The pass was cool. It started as a rather dim yellow spark, climbing in
the west, much dimmer than the planets in view. As it climbed it became
brighter and brighter, the aspect with respect to the sun becoming
better. Overhead it was nearly as bright as the planets, -2.6 was the
prediction and it seems accurate. Then it descended, becoming dimmer as
it dropped into the eastern mists, and faded out.
Tuesday 18 November 2008
Tuesday
- I forgot the power cord to the laptop (in Lancaster), so posting will
be delayed. I've just enough to boot, download and save the days data,
and turn off. Even that takes about 18% of the battery charge. I'm too
cheap to buy a transformer for four days of use.
Monday 17 November 2008
Monday
- back at work. It was a long commute in the morning, probably as a
result of the fires. Two and a quarter hours to Camarillo, instead of
the usual hour and a half. I could see the fires from the CA-14 and the
405 freeways, first as a glow in the sky, then the actual flames.
Remarkable.
Other than that it was just a normal day, unseasonably warm.

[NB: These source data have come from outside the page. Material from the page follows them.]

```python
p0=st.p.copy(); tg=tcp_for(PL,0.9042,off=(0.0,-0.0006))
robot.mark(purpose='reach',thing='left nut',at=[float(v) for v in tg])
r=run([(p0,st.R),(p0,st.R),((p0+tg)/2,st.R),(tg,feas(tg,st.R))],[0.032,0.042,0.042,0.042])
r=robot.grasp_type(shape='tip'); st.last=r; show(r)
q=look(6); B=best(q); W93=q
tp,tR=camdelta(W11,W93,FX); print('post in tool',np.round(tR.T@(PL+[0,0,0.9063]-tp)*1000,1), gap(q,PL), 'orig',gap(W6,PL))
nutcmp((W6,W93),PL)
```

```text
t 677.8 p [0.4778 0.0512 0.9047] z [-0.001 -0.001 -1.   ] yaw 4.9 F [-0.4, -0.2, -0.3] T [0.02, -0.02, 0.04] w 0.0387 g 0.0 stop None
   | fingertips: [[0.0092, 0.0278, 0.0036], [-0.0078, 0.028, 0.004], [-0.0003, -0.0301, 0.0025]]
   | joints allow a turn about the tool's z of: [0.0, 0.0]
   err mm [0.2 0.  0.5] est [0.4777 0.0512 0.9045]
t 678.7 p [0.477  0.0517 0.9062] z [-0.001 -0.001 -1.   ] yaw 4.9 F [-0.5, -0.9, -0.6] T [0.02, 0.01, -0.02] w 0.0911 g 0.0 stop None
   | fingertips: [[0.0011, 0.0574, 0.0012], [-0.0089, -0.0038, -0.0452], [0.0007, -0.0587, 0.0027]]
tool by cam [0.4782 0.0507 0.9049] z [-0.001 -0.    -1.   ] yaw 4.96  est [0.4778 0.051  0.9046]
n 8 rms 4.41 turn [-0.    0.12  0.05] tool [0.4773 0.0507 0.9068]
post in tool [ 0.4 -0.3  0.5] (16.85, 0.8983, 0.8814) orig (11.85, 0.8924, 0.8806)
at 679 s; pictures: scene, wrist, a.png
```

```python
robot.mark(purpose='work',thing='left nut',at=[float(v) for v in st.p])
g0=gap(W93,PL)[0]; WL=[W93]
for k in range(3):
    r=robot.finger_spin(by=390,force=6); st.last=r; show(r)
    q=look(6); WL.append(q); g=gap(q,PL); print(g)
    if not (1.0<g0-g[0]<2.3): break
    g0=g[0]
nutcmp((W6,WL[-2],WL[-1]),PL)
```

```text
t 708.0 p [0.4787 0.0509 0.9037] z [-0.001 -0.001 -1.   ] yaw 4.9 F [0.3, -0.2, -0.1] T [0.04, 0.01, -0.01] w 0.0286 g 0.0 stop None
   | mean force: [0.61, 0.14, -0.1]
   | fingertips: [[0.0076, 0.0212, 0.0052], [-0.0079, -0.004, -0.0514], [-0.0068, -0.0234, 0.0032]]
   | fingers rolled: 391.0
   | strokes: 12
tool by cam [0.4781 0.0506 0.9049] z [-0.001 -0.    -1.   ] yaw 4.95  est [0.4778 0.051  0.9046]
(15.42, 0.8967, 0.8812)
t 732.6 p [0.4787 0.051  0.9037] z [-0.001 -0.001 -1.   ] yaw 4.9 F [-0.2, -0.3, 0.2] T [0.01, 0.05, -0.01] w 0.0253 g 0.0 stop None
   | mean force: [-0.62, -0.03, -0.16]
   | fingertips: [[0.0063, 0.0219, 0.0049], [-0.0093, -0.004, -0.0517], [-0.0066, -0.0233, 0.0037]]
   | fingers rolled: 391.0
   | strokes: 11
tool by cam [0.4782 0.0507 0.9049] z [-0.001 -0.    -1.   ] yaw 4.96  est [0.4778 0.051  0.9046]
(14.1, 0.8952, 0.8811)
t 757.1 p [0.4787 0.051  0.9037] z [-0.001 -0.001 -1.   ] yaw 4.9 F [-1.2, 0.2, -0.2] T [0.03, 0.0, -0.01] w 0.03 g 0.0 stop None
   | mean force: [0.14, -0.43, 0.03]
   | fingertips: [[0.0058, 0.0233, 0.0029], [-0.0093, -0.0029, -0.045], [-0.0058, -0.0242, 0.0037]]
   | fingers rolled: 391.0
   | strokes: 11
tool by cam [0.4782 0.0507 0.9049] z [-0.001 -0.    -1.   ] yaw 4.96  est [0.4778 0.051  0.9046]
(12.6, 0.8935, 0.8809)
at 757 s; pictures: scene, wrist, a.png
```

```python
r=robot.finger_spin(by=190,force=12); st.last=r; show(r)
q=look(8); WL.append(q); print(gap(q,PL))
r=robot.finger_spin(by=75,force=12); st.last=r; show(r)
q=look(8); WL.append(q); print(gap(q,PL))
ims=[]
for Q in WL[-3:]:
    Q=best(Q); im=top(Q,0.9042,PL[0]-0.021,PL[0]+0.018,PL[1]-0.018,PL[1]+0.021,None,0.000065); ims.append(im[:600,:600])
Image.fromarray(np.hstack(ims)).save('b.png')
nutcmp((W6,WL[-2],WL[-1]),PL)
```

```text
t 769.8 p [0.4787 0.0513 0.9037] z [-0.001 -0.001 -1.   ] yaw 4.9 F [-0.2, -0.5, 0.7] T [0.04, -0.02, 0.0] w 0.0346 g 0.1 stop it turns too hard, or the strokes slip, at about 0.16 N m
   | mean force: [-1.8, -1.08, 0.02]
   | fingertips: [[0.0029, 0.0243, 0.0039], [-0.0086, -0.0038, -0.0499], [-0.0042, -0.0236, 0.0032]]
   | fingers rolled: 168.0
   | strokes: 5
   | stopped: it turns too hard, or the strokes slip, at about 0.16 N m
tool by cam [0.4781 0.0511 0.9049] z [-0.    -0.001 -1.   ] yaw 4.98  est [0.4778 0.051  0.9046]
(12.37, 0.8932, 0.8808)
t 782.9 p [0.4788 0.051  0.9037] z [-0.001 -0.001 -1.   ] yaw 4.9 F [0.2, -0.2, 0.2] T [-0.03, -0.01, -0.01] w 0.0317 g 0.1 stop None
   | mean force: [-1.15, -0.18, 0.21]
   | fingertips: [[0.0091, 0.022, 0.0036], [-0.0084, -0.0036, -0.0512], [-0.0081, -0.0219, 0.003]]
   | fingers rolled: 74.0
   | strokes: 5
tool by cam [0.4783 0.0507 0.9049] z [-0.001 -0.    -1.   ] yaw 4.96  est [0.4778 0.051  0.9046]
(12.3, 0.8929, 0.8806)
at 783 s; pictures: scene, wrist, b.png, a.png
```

It looked like there were be a visible ISS pass, according to the
Heavens Above web site, but I didn't see anything. But there is a
better pass, almost directly over Ventura with a -2.6 magnitude, on
Wednesday.
Sunday 16 November 2008
Sunday
- An odd day. I started off with a fair amount of energy, but wore down quickly. But I did get a few things done.
My friends' boy had scanned in some field data books for me, hundreds
of pages straight to PDF, so I went through them, checking for missing
pages and misalignments. He did a great job, only three missing pages out of four hundred scans. This is less that a 1% error budget, actually much better than I
do. I explained to him that engineers don't expect perfection, what we
have are mitigation plans, that 'perfect is the enemy of good enough'.
The scanner has alignment issues - it rotates occasional images,
arbitrarily as far as I can tell; so whilst most are upright, some are
upside down, and a few are at 90 degrees to the vertical. I've only
Acrobat reader on my old Win2k box, so I couldn't correct/insert pages
- but I have Ubuntu Linux on the other box! So I picked, more or less
at random, PDFedit,
from the free repository and downloaded and installed it with Synaptic.
It worked great - and after my fixes everything looked great in
PDFedit, but I found that with Acrobat Reader the newly rotated
and inserted pages were cropped on the right.
Very annoying. It's clear that the entire image is in the file, but
that Acrobat's default frame is just the left side. Oh well.
My associate Tim has a full copy of Acrobat and can do the fixes, and
since I've already found and tagged the problem areas, it's not
that big a deal. Still, it's too bad OSS (Open Source Software) didn't
come through from me. Only the other hand PDFedit is still very much in
beta development, and it turns out that the Ubuntu package I installed
is 0.3.2 and well behind the current release of 0.4.1.
If you haven't followed software development, 1.0 is the "real thing", everything before that is "beta" or not-ready-for-prime-time software. A version 0.3 is really really green software in functionality, whereas 0.9 and such usually just needs cosmetic and grammatical fixes.